Dans la nuit de samedi à dimanche, le camp de réfugiés syriens de Bhannine, dans la région de Minieh, au nord du Liban, a été incendié. Les soixante-quinze familles qui y habitaient ont dû évacuer la zone en urgence, tandis que le feu se propageait rapidement à travers les abris, faits de bâches en plastique et de bois.
Salaires impayés, abris calcinés
De nature criminelle, l'incendie a été déclenché après une altercation ayant opposé des travailleurs syriens à une famille libanaise locale. Une source de la sécurité libanaise a déclaré à l'AFP que les travailleurs auraient exigé leur salaire mais que leurs employeurs auraient refusé de les payer. Des coups de feu ont été entendus. Par la suite, des jeunes libanais de la famille des employeurs auraient mis le feu à certaines tentes des réfugiés, rapporte l'Agence Nationale de l'Information libanaise (NNA).
هذه المشاهد لاحراق الخيام في المنية مخزية ومستفزة وعلى القوى الامنية محاسبة الفاعلين فورا .. اوقفوا دومينو الكراهية، الامور لا تُعالج بتبادل اطلاق النار وباحراقٍ مقزز لخيام اللاجئين !! pic.twitter.com/E8oG6u344y
— Salman Andary (@salmanonline) December 26, 2020
«Ces scènes de tentes incendiées à Minieh sont honteuses et provocantes, et les forces de sécurité doivent immédiatement en tenir les auteurs responsables. Arrêtez le domino de la haine, les choses ne se règlent pas avec des échanges de tirs et des incendies infâmes de tentes de réfugiés!!» | Salman Andary, journaliste pour Sky News Arabia.
«Certaines familles ont fui la zone par peur car il y avait aussi des bruits de détonation provoqués par l'explosion de bombonnes de gaz domestique», a déclaré le porte-parole du Haut Commissariat des Nations unies pour les réfugiés au Liban (UNHCR), Khaled Kabbara.
Au moins trois personnes blessées ont été emmenées à l'hôpital.

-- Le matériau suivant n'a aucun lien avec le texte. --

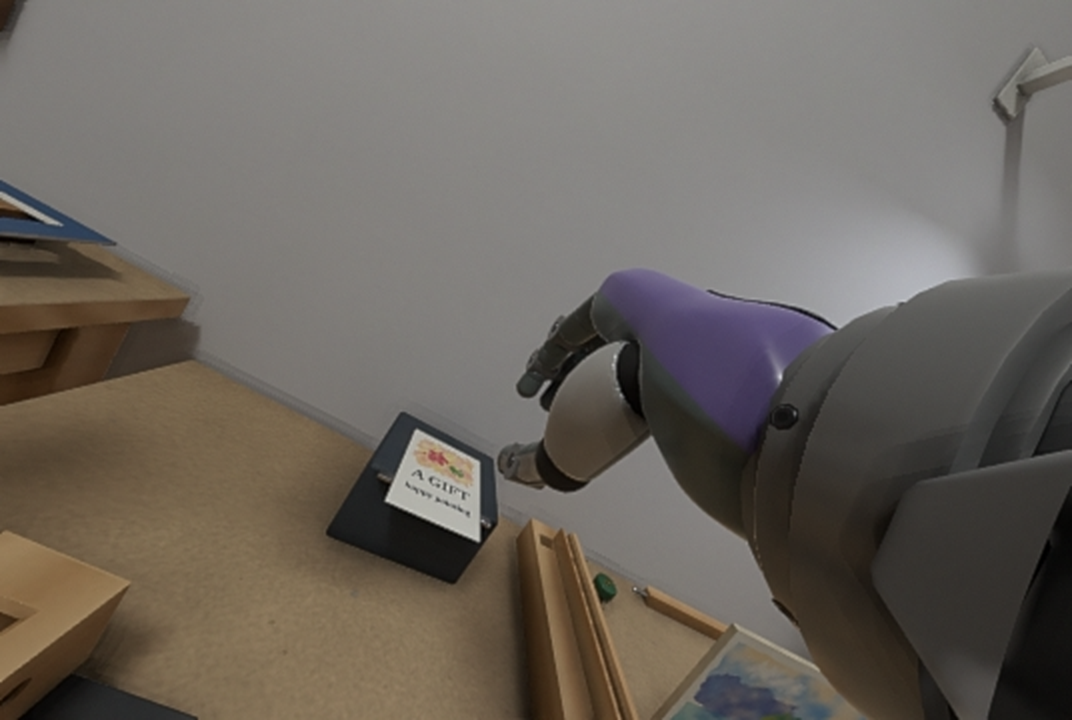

Les forces de Défense Civile libanaises ont été dépêchées sur place pour contrôler l'incendie, tandis que l'armée et la police ont été envoyées pour surveiller la situation.
Des membres de la société civile se sont mobilisés au milieu de la nuit pour offrir un gîte aux familles syriennes. Des bus ont notamment été acheminés vers une école dans le Akkar, un peu plus au nord. Au bout petit matin, le camp était complètement rasé. Plusieurs réfugiés sont revenus sur place pour constater les dégâts et tâcher de récupérer quelques affaires, carbonisées.

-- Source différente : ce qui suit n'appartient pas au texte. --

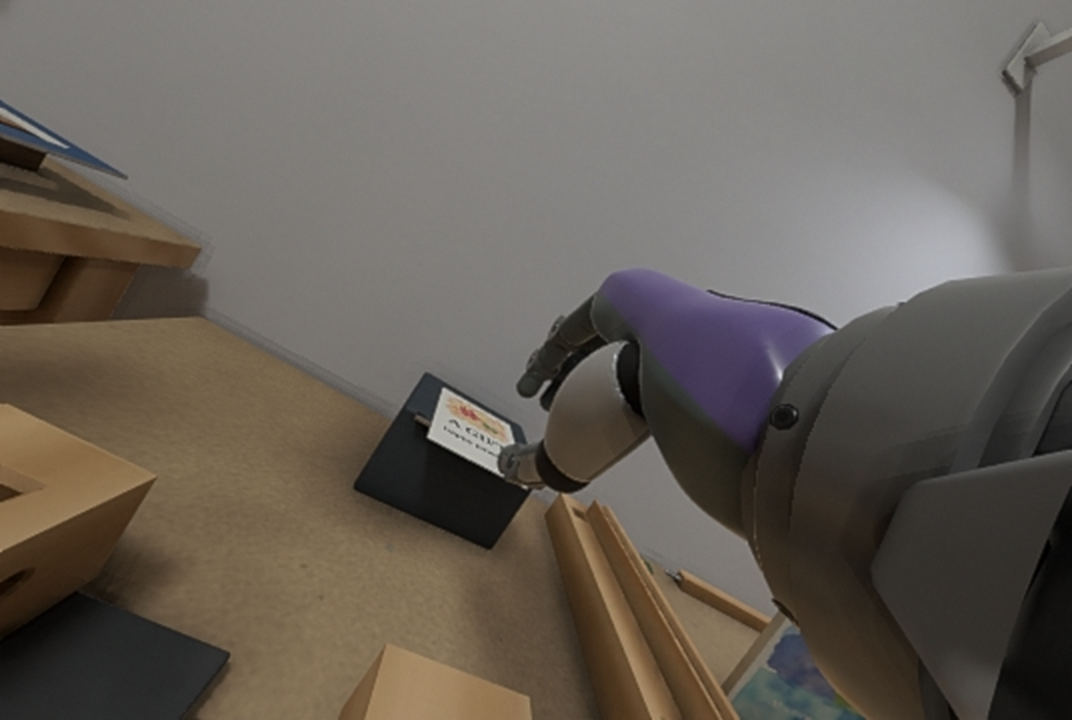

Depuis, le Fonds de Zakât pour Réfugiés, rattaché au HCR, a annoncé mettre en place un soutien matériel aux familles affectées. Le Parti social-nationaliste syrien (PSNS) a également condamné cette attaque et offert son aide, proposant des logements d'appoint aux familles déplacées en mobilisant ses bureaux et les foyers de ses sympathisants.
Au moins soixante-quinze familles syriennes ont perdu leur logement. | Ibrahim Chalhoub / AFP
En début d'après-midi, l'armée libanaise a annoncé l'arrestation de deux Libanais et de six Syriens potentiellement impliqués dans la rixe ayant mené à l'incendie.

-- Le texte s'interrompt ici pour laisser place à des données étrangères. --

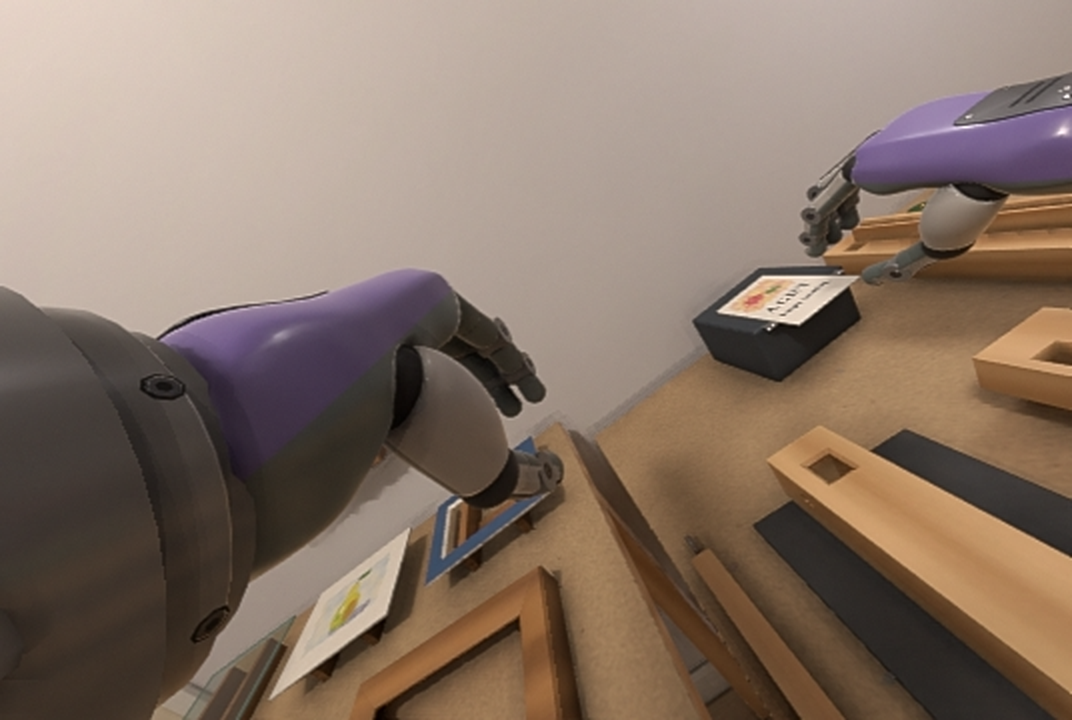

L'impossible retour syrien
Depuis le début de la guerre civile syrienne en 2011, le Liban a accueilli plus d'1,5 million de réfugiés syriens. La situation économique catastrophique que connait le pays du cèdre depuis la révolution de 2019 et l'explosion du port de Beyrouth en août a encore amplifié le fort ressentiment antisyrien, qui a donné lieu à de nombreux sursauts de violence récemment.
En novembre, c'est près de 270 familles de réfugiés syriens qui devaient fuir le village de Bcharré, dans la Qadisha, au nord du Liban, après qu'un ouvrier syrien a été accusé d'avoir abattu un Libanais. Plusieurs maisons appartenant à des syriens avaient été incendiées dans la foulée, et des manifestants avaient réclamé qu'on leur remette le coupable présumé, pendant que le maire de Bcharré, Freddy Keyrouz, réclamait des perquisitions dans tous les domiciles syriens afin de trouver des armes.
Depuis plus d'un an, le gouvernement libanais, s'appuyant sur les déclarations mensongères du président syrien Bachar el-Assad, fait pression pour que les Syriens rentrent dans leur pays. La Syrie, toujours déchirée par la guerre et sujette aux bombardements étrangers et aux exactions du régime en place, est pourtant bien loin encore d'offrir à ses ressortissants une terre de retour sûre.